Congresswoman Nancy Pelosi

Statement on the Exclusion of HIV/AIDS Provisions from the African Growth and Caribbean Initiative Act

May 4, 2000


In recent months, the HIV/AIDS epidemic in Africa has finally begun to receive the international attention that a crisis of this magnitude deserves. Over 23 million Africans are infected with HIV, and it is projected that a quarter of southern Africa’s population will die of AIDS. These staggering numbers, and the political and economic instability that they are creating, have prompted the National Security Council to designate HIV/AIDS in Africa as a security threat to the United States.

Although I am supporting the African Growth and Caribbean Initiative Act, my enthusiasm is mixed with disappointment that we have missed this important opportunity to take substantive steps to address this disease. Two HIV/AIDS provisions were excluded from the conference report by the majority. The inclusion of these two provisions in this legislation would have improved access to affordable AIDS drugs and strengthened the international effort to develop an AIDS vaccine. Efforts to treat and eventually eradicate HIV/AIDS are vital to Africa’s economic future. It is no exaggeration to say that HIV/AIDS is decimating the African work force, and the African economic progress that this legislation is designed to support is being placed in jeopardy.

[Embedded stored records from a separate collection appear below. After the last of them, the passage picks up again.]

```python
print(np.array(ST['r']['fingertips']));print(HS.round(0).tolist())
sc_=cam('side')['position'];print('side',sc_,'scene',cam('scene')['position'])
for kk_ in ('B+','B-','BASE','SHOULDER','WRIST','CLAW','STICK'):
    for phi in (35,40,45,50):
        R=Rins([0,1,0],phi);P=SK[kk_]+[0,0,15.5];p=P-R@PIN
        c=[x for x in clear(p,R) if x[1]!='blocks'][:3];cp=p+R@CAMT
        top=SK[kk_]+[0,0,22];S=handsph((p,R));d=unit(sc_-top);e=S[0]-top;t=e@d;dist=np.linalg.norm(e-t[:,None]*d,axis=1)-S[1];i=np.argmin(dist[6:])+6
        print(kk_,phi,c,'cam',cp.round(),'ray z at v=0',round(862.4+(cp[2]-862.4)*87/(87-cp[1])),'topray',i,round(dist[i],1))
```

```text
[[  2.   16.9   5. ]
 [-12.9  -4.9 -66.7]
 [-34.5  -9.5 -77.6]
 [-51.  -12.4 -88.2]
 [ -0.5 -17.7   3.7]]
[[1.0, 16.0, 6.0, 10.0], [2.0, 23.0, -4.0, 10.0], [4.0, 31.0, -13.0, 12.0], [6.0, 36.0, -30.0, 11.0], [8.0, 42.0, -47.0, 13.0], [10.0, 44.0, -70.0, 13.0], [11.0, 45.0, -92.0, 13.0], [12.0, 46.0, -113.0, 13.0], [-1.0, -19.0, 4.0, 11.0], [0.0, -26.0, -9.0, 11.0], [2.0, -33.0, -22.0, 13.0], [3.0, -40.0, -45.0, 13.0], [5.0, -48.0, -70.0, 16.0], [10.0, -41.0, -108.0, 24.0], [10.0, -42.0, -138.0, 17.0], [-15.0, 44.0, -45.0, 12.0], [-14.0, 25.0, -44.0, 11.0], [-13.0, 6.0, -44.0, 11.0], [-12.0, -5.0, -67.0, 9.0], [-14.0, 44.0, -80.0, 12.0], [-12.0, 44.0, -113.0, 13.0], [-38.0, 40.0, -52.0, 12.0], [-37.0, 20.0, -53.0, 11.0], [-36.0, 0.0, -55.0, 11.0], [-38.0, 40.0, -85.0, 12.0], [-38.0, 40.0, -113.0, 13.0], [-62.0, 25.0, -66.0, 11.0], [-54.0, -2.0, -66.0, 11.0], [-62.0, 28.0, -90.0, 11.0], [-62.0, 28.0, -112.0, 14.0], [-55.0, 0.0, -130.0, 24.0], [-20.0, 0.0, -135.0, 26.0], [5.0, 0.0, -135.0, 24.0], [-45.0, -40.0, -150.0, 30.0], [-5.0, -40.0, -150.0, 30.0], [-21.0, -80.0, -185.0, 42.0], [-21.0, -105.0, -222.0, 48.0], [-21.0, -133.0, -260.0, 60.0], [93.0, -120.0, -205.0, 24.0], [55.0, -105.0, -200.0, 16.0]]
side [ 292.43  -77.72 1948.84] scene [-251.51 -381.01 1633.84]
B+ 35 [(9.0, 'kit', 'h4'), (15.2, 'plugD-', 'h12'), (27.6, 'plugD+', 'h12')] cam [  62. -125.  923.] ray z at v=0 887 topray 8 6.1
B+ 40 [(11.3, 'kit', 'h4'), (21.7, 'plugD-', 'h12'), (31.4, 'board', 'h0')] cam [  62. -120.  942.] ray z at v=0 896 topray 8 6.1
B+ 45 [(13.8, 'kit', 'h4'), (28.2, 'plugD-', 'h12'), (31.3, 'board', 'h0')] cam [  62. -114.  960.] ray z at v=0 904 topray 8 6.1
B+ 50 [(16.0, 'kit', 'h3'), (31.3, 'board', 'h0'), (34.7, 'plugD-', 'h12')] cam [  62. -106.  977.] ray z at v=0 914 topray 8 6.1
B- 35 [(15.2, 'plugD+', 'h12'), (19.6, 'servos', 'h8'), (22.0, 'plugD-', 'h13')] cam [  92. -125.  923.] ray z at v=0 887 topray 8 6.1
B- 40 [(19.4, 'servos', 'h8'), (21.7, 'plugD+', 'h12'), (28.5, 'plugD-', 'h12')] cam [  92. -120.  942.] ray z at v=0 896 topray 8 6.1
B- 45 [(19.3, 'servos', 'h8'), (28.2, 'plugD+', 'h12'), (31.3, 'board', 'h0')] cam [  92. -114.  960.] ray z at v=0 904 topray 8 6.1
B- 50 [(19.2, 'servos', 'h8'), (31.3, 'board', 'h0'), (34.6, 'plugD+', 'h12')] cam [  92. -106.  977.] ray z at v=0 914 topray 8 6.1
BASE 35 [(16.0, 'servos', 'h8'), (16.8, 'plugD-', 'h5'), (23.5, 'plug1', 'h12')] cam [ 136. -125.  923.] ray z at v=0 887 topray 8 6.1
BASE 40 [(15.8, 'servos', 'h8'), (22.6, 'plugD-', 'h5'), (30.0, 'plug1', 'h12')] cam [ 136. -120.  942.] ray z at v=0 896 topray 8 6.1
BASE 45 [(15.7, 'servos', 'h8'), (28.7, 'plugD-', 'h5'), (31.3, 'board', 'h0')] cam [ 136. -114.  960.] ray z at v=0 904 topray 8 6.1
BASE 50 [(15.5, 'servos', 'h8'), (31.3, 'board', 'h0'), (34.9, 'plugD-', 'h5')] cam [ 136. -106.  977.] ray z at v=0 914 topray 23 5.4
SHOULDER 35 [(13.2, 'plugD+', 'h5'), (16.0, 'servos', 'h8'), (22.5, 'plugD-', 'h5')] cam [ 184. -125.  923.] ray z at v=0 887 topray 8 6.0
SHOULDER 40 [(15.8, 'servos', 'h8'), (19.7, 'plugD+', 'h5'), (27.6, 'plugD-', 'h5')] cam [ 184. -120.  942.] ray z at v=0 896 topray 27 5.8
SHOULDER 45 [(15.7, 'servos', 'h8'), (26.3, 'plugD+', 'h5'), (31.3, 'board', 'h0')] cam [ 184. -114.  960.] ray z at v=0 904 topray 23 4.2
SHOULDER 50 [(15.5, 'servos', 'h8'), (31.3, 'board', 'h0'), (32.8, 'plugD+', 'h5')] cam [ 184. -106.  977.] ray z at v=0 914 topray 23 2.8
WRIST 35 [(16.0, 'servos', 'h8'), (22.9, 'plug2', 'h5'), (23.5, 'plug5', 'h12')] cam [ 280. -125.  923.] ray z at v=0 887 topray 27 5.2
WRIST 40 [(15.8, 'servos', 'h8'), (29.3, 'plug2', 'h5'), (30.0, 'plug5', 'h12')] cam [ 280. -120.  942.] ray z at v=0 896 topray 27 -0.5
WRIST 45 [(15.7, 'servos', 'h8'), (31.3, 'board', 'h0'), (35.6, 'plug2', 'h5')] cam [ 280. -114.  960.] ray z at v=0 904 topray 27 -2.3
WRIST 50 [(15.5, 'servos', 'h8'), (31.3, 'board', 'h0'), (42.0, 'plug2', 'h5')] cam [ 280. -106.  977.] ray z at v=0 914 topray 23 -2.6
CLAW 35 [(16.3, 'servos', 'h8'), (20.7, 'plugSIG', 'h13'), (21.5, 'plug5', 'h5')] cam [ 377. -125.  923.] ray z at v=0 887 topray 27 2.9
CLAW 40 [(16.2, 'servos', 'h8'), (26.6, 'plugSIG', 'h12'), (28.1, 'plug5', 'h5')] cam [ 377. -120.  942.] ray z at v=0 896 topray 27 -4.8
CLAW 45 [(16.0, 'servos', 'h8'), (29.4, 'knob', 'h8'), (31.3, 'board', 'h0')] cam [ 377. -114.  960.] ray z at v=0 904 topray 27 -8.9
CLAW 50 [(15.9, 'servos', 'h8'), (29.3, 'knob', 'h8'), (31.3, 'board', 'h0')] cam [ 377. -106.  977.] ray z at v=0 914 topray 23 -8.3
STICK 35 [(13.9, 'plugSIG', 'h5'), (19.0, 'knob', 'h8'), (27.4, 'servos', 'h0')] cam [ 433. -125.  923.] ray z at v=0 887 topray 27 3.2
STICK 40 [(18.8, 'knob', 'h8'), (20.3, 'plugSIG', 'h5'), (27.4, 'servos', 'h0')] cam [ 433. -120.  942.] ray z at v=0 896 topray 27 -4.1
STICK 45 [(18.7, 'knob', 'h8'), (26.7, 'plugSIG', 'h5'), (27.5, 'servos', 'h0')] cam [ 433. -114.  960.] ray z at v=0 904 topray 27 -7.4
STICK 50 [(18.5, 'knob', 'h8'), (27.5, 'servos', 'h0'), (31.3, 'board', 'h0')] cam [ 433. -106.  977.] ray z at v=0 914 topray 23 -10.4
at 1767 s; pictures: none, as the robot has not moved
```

Economic ties between the U.S. and Africa have been growing steadily this decade. African economic development creates new markets for U.S. products and provides resources that this country needs. However, the African economic development that we benefit from in this country is directly threatened by the AIDS epidemic. Professor Jeffrey Sachs, Director of the Harvard Institute for International Development, has stated that "a frontal attack on AIDS in Africa may now be the single most important strategy for economic development." It is estimated that over the next 20 years AIDS will reduce by a fourth the economies of sub-Saharan Africa.

AIDS undermines economic development in several ways. HIV strikes individuals during their most productive years. The disease erodes productivity by increasing absenteeism, and it raises the cost of business through increased need for health benefits and increased costs of recruiting and training new employees as current employees die or become disabled. A 1999 South African study found that the total costs of benefits in that country will increase from 7 percent of salaries in 1995 to 19 percent by 2005 due to AIDS. Some companies are already hiring two employees for every one skilled job because of the likelihood that one will die from AIDS.

I had hoped that two HIV/AIDS provisions would be included in the conference report. First, Senator Kerry and I have proposed a tax credit for qualified research and development costs associated with research on vaccines for malaria, tuberculosis, or HIV. The tax credit equals 30% of total annual qualified R&D investments. In addition, smaller companies could choose to waive the credit and pass it on to their equity investors who finance R&D on one of the priority vaccines. A vaccine is our best hope to bring this epidemic under control and we must accelerate research efforts in order to have any realistic chance of successfully developing a vaccine in the near future.

Second, Senators Feinstein and Feingold proposed a provision designed to improve the access of African nations to generic equivalents of expensive HIV/AIDS drugs. Many years of work and significant federal research dollars have gone into the development of the combination drug therapies that are extending the lives and improving the quality of life for so many people living with HIV/AIDS in this country. We have a moral responsibility to ensure the widest possible access to these treatments and new therapies as they are developed. The benefits that come from our federal investments in scientific and medical research are not meant to be restricted to the wealthy.

The inclusion of these HIV/AIDS provisions would have contributed significantly to vital efforts to treat and eventually halt HIV/AIDS, thereby ensuring a healthier and more prosperous future for the African continent. I hope that the Congress will move swiftly to address this crisis by doing everything we can to treat, educate, prevent, and eventually eradicate HIV/AIDS in both the developed and the developing world.